I wanted to be a gypsy when I grew up.

Well, every Halloween I did. But my older sister had the gypsy costume and I, I had the witch costume. She was all bangles and billowy skirts while I wore an old black sweater of my mother’s and carried a broom. Gypsies were romantic and mysterious and lived in exotic lands. They never needed an excuse to over accessorize.

As a witch, however, I did have a pointy cardboard and black crepe paper hat.

Then,

I wanted to be a truck driver. Ages ago there was a television series called “BJ and the Bear” about a truck driver who owned a chimpanzee. Both BJ and Bear experienced all sorts of adventures on the road. It really was a silly premise for a series but it made me want to get my class 3 and haul goods all over the country. I lived in my blue jeans then and was a tomboy extraordinaire. A life on the road seemed to me, to be the life I wanted to live.

A few years later

President Reagan got shot. I kept every newspaper and magazine article I could find on the assassination attempt in a manilla folder. I was going to be a secret service agent. It seemed heroic and exciting and covert. Things you never experienced in small town Alberta.

In high school

I took drama courses. We performed at elementary schools and at the local college auditorium. During rehearsals, one of my jobs was to sit in the balcony seats and yell to the director whenever I couldn’t hear the performers onstage. I remember sitting, chin resting on my arms that were draped over the railing thinking “I love the theater”. I was going to be an actress.

I went to university

and majored in Political Science and English. I was going to be a journalist. I wrote for the college newspaper. I was going to research and enlighten and expose the truth.

When you’re young anything seems possible.

No dream seems ridiculous.

No dream seems out of the realm of possibility.

We find fulfillment in imagination.
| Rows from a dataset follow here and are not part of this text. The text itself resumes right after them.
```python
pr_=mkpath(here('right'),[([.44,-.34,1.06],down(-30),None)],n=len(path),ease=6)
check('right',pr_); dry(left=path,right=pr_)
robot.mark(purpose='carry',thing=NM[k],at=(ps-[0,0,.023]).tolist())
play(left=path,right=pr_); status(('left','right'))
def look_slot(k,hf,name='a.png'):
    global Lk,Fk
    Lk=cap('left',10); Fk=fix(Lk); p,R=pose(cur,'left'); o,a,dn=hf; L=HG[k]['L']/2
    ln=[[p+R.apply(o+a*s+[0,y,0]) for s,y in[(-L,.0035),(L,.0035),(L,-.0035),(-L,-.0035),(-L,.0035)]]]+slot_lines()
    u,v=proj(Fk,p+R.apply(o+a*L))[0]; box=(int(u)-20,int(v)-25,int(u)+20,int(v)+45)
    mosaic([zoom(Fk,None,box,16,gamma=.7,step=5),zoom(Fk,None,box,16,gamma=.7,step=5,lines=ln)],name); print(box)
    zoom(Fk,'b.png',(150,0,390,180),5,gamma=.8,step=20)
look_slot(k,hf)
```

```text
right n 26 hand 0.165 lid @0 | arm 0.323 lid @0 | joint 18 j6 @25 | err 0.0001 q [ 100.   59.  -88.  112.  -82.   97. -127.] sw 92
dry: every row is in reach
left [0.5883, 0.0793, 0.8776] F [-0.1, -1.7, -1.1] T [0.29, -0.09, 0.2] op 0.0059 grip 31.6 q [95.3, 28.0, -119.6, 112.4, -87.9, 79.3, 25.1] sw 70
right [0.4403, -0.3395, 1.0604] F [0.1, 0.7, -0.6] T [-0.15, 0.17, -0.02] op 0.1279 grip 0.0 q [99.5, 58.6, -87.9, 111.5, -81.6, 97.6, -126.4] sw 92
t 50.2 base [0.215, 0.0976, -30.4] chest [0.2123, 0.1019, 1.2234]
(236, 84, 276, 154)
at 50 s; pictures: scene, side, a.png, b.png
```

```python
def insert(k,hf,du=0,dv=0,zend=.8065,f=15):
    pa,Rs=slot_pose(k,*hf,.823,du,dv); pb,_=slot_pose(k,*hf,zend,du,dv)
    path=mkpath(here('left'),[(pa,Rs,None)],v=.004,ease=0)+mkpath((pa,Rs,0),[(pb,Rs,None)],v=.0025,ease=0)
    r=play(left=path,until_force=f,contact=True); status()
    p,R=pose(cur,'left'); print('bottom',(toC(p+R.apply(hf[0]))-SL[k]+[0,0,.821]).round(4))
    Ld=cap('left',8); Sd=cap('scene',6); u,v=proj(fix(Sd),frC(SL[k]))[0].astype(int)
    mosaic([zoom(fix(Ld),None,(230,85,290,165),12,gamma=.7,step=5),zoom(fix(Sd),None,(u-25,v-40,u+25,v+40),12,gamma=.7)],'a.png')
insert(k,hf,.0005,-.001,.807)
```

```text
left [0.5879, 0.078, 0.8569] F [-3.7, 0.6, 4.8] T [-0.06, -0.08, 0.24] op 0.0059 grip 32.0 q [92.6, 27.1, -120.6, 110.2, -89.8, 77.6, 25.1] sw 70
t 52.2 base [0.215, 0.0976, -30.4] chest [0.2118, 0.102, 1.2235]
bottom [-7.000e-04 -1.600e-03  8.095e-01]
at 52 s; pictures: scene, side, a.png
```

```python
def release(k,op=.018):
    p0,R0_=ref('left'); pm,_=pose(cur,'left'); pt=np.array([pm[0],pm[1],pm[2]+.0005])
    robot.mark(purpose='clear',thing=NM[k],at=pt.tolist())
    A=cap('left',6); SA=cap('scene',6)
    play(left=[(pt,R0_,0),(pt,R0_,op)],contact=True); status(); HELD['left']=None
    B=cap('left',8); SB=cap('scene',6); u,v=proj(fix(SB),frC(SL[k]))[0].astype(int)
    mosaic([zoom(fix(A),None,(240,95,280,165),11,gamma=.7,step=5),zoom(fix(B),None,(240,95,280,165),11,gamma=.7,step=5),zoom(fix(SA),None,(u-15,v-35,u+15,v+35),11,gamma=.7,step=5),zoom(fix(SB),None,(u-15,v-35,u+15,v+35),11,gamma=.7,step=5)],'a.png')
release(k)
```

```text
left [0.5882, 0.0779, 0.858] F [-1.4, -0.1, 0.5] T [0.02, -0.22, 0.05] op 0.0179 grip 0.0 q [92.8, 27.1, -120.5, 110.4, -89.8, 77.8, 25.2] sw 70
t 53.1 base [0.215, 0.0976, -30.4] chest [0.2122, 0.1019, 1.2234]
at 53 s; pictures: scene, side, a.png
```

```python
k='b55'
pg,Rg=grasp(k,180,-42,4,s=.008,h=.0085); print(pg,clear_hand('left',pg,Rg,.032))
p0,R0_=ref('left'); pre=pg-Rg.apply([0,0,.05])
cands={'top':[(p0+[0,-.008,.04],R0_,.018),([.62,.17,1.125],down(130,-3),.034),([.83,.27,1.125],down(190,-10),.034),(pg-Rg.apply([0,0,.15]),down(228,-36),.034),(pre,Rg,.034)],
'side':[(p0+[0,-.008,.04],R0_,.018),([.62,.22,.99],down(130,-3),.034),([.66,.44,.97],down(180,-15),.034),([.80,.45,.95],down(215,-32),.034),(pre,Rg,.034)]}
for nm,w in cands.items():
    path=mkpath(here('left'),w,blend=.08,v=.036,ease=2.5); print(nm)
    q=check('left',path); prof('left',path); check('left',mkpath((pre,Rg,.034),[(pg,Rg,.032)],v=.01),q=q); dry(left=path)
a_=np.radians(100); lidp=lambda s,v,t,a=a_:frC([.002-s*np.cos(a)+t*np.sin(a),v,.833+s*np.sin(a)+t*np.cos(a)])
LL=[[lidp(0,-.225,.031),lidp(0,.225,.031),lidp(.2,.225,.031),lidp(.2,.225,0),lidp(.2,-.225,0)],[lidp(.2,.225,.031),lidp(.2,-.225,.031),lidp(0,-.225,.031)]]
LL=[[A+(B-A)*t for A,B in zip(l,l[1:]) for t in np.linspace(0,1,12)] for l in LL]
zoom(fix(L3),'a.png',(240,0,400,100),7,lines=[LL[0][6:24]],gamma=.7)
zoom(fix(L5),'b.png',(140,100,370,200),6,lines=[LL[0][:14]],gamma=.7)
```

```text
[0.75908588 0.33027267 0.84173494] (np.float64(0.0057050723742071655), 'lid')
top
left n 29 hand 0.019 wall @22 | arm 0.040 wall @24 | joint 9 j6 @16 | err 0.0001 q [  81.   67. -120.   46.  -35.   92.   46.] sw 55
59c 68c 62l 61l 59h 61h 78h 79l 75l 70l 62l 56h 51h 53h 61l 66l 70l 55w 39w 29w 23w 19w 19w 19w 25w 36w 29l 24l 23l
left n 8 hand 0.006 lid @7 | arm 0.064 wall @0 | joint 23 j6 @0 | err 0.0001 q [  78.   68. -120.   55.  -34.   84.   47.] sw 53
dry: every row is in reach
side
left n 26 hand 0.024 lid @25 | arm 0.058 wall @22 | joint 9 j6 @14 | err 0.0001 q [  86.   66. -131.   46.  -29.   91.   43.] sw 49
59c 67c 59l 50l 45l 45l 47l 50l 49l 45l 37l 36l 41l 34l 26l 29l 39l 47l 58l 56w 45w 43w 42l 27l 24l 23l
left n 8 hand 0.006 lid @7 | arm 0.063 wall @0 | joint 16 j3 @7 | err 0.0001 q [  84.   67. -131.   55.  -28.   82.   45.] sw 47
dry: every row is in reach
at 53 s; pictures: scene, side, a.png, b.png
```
We find fulfillment in what “could be”.

When we get older we try to find a sense of purpose in what “is”. And most often we do find purpose in our present reality but sometimes our imagination isn’t strong enough to compensate for practicality.

So we read, or go to movies, or get sucked into the void of oblivion called online gaming. Which is fine.

But

when we do this we’re delving into the dreams and creations of someone else and we’re not taking the time to figure out our own.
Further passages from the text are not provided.